Feb 21, 2008

Good-bye sweet boy...


I have feared this day for so long and yet when the final moment came, I felt completely unprepared to say goodbye to my best friend. Chester and I have been together since he was 6 weeks old and I was just beginning my life as an adult. We moved into our first apartment, purchased our first condo, first house, second house…you get the point. We have snuggled on the couch, played hide-n-seek, walked on a leash around the park and slept in the same bed for 17 years. Some of my best conversations have been with Chester, who always provided the appropriate facial expressions to match the words I pretended he said. We have danced around the house to Motown and watched fake fish swim to new age music on the television for relaxation purposes.

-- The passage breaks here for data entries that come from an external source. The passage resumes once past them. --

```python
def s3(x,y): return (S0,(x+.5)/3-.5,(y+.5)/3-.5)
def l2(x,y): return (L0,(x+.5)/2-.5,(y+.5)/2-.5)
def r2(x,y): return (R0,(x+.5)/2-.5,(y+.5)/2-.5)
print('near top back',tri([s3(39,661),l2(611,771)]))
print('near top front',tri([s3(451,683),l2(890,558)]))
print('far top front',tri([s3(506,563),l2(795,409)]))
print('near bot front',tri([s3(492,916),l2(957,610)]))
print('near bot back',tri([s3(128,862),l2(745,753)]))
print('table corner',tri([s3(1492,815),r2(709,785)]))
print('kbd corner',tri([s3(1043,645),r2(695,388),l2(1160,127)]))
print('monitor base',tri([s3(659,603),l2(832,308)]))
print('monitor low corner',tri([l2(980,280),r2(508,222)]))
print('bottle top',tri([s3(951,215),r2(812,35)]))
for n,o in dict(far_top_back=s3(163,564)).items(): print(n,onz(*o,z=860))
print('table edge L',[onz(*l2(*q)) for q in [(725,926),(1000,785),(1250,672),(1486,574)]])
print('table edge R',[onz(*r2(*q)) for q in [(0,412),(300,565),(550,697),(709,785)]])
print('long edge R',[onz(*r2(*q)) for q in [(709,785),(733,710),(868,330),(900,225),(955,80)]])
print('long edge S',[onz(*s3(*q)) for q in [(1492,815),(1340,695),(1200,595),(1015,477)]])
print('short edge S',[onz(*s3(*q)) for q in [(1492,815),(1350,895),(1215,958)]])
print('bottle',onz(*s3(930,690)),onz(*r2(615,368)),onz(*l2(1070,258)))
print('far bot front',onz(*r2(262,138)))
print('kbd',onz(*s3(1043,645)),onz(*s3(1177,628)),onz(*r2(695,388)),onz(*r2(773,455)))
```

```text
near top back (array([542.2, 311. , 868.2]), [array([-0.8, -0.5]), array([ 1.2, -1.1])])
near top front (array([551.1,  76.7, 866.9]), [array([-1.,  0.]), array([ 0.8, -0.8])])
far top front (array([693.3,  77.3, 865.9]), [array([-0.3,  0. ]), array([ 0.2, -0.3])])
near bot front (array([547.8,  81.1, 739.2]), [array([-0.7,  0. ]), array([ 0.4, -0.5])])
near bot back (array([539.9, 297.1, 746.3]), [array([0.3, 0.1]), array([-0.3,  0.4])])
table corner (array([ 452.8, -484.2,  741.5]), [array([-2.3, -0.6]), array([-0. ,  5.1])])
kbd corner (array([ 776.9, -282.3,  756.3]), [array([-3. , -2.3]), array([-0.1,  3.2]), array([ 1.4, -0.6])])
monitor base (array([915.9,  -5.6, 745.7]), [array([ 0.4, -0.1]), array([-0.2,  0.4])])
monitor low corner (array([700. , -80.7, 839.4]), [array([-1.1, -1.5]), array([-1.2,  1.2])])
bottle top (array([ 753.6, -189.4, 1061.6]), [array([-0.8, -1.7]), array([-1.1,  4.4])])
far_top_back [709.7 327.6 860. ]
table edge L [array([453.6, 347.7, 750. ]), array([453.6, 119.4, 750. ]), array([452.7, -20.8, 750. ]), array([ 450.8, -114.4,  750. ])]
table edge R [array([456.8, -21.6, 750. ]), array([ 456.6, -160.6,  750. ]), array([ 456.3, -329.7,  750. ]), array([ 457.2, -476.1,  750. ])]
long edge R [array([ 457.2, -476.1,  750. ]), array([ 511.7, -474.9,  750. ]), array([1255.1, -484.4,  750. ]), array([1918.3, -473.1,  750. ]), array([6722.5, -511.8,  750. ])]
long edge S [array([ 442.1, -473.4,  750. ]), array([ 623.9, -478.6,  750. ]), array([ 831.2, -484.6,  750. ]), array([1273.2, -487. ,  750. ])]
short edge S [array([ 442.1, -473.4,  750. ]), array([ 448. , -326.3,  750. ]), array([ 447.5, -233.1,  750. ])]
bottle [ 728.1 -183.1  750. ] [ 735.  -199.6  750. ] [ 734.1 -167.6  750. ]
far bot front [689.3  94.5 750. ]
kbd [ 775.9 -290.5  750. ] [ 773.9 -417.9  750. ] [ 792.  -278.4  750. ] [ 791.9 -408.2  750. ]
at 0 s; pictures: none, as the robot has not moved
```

Many people would say that he lived a charmed life. Chester spent less than 10 nights alone in his 17 years. He spent many weekends and holidays at his grandparent’s house where they spoiled him uncontrollably. Chester and my mom would takes walks in her garden, sit together while she worked from home and fight over reading the paper (he would want to sleep on the one place she was reading). He and my dad would sit on their chair and watch TV glancing at each other periodically and occasionally Chester would even get to sit him his lap and purr. The goal was always to make sure that somebody would be around to give Chester attention, love and FOOD (the one thing he always wanted).

Chester loved to ride around in cars and liked controlling the steering wheel even more. He would always greet people with excitement in hopes that they may actually hold him in their lap and pet his soft, furry coat. He would meow to get your attention and never would a sound come out of his mouth. He would lie in between Melissa and me to make sure he got equal attention. Chester could be stubborn and when he was awake thought that everybody in the house should be awake as well. He would walk around the house pawing at doors, jumping on heads and even giving a “love tap” with his claw…usually to your forehead.

Chester has been my best-friend, my little boy…my constant for 17 years. He helped sooth rough times, heal sicknesses, inspire happiness and joy and ultimately love me UNCONDITIONALLY. Looking back on the life I provided him, I would change only a few things…I would give more kisses, snuggle more often and even let him eat “human” food regardless of what his vet told me. I whispered in his ear last night minutes before his injection…”I love you sweet boy and I can never thank you enough for loving me.”

He is my perfect, sweet, kind friend who a place in my heart that can never be touched. I hope that you are healthy, happy and at peace now Chester. I am sorry that the end had to finally come…I will miss you and love you forever.

5 comments:

Anonymous said...

Now you're making me tear up. We had to do the same with my little dog last January after almost 17 years. Honestly, it is one of the hardest things I've ever done. Even today I miss his greeting me at the door and just giving love.

I'm so sorry about Chester. Honestly, grieve as much and as long as you have to. Hugs being sent your way my friend.

Rachel said...

I'm sorry to hear about Chester. He did have a good life and the two of you had a special relationship! Rachel

Candy said...

Poor Chester. But even more, poor you. The loss of a pet - there's not much that compares. It's like a piece of you is missing, but you're expected to get over it and get on with things.

Keeping It Real said...

I'm sorry for your loss. Chester was obviously near and dear to your heart and now that heart is broken. I wish I knew the right words, but ... well, just give it time. Don't rush through your mourning period. You will find solace in due time.

WendyB said...

What a beautiful cat. Sorry for your loss.